Андрус свободной рукой вдавливает меня в сиденье, закрывает дверь и рвет с места проворнее, чем можно ожидать от нашей колымаги.
- Все-е-е мо-о-и-и де-еньги-и, - тяну я жалостливо.
- Вот ведь несчастье, - бранит меня Андрус, словно ребенка. - Ну почему ты не спрятала сумочку? Почему ты держишь ее на самом видном месте, а после сама швыряешь грабителям?
- Все мои деньги! Немедленно едем назад! Какой смысл тогда в поездке, - рыдаю я.
- По крайней мере, принцесса научится читать карту. Хоть такая польза! И каким образом барышня собирается возвращаться, если у нее нет денег? В моей машине ты, по крайней мере, прокатишься по Европе, и платить за это не придется. А автобусный билет недешев!
- А ты, - злюсь я, - кто ты такой?! Почему тебе дают место в очереди? Почему с тобой шутят грабители?! Ты либо самый большой бандит, либо самый большой трепач, о каких только я слышала. Тебе бы по радио или на эстраде выступать, а не убивать время на спорт…
- Да что ты, малышка, знаешь о спорте? Ты хотя бы раз выматывалась до конца? - тихо спрашивает Андрус. - Для вас, интеллектуалов, самая большая физическая нагрузка - утром встать с постели и вечером рухнуть в постель. И не надо про постель - я шлюх не переношу и по ним не скучаю! Мне женщины осточертели - особенно ты.
- Я? Я-а? Это я, что ли, говорила про постель?
- Ты постоянно твердишь, что спортсмены только и знают, что по бабам шастать. Начиталась желтой прессы! И не кичись своей великой парижской любовью. Вот довезу тебя до Парижа и оставлю твоему армянину, если хочешь. Я тоже любил, и знаю, что для всех любовь - лучшее, что было у них когда-либо и что они по тупости своей потеряли…
- Да, конечно, я останусь в Париже! Потому что эстонские мужчины - это ужасно, - кричу я. - Никогда в жизни не выйду за эстонца! Даже если издадут указ, что все женщины в Эстонии непременно должны быть замужем, то уж лучше чукча какой-нибудь, чем эстонский мужик, который даже ухаживать не умеет!…
И тут Андрус вновь улыбается своей заразительной улыбкой. Этой искрящейся улыбкой, которая меня делает беззащитной и бессловесной.
- Ухаживать? - издевается он. - Взять бы розги, да поохаживать тебя хорошенько за такое! Меня вот бабушка поучала, как ухаживать за женщинами, только она никогда не говорила, что чукча или армянин лучше эстонца. - Я ведь помню твою свадьбу. Чертовски интересная история! В нашем городке еще никому не удавалось подобное! Дать деру прямо от алтаря!
Притворное веселье Андруса как-то очень быстро рассеивается. Почему? Увы, мы знаем друг о друге лишь то, что в прошлом у обоих была "великая любовь". Была - и больше нет, но душа болит, и эти проклятые фантомные боли заставляют нас мчаться сквозь заснеженную Польшу и огрызаться друг на друга, словно озлобленные звери в слишком тесной клетке.
Для двоих страдальцев от "большой любви" одна машина, несомненно, клетка, которая должна была стать избавительницей, а превратилась в коварную ловушку. Я не раз читала, что мужчина по своей природе должен презирать женщин, любить которых он не может, но на которых все же по-мужски реагирует. Именно - реагирует. Как запах пищи раздражает голодного - до тошноты. И Андрус, наверное, должен сейчас испытывать в первую очередь именно тошноту. Во всяком случае, всякий раз при упоминании Размика его выворачивает. На лице появляются боль и отвращение - и какая-то мне самой непонятная брезгливая гримаса.
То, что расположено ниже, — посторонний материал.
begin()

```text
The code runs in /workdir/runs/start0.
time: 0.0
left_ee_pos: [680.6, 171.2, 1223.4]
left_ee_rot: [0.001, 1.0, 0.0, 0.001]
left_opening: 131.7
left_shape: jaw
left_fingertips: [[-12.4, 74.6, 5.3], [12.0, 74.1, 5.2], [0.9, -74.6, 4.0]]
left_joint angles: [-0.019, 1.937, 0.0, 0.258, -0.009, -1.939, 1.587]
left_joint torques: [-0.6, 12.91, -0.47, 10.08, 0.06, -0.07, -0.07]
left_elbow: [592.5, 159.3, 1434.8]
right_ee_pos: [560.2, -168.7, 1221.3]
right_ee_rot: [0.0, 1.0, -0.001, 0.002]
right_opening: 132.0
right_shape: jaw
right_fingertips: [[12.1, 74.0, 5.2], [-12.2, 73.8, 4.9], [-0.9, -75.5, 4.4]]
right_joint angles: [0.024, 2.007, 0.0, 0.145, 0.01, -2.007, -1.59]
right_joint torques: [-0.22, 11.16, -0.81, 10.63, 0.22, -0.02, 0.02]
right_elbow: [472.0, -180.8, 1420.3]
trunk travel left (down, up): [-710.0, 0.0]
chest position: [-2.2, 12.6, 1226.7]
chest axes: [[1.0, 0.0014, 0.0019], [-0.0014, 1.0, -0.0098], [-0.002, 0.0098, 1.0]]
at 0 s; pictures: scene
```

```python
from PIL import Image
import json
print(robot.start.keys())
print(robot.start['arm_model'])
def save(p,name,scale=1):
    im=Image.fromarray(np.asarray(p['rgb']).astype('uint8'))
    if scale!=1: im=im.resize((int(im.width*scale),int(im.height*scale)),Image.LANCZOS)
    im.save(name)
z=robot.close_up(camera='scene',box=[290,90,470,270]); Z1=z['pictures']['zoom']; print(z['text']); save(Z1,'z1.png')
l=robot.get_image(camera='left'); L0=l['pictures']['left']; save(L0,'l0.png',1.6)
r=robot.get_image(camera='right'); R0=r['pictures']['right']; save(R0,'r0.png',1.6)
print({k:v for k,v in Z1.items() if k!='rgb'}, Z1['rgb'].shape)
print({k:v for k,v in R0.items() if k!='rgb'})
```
Андрус сердито глядит на дорогу и прибавляет газу; стрелка дрожит на ста, потом на ста двадцати. Мы пролетаем сквозь какую-то деревеньку, словно торопимся к финишу авторалли. Где-то позади остается круглый указатель с цифрой 50.
Вдруг я слышу дикое гиканье, совсем как в американских приключенческих фильмах. Перед нами вырастает мигающее фарами чудовище.
- Снова грабители? Откуда только у них такие фары? - плаксиво осведомляюсь я.
- Спокойно, детка, это всего-навсего полиция! - отвечает Андрус плутоватым тоном опереточного героя и выпрыгивает из машины, словно бандиты и полиция - самое главное увеселение для него в этом дурацком рейсе в Европу.
Скорость, конечно, мы превысили. Это даже мне ясно, хотя вообще-то я в автомобилях не разбираюсь.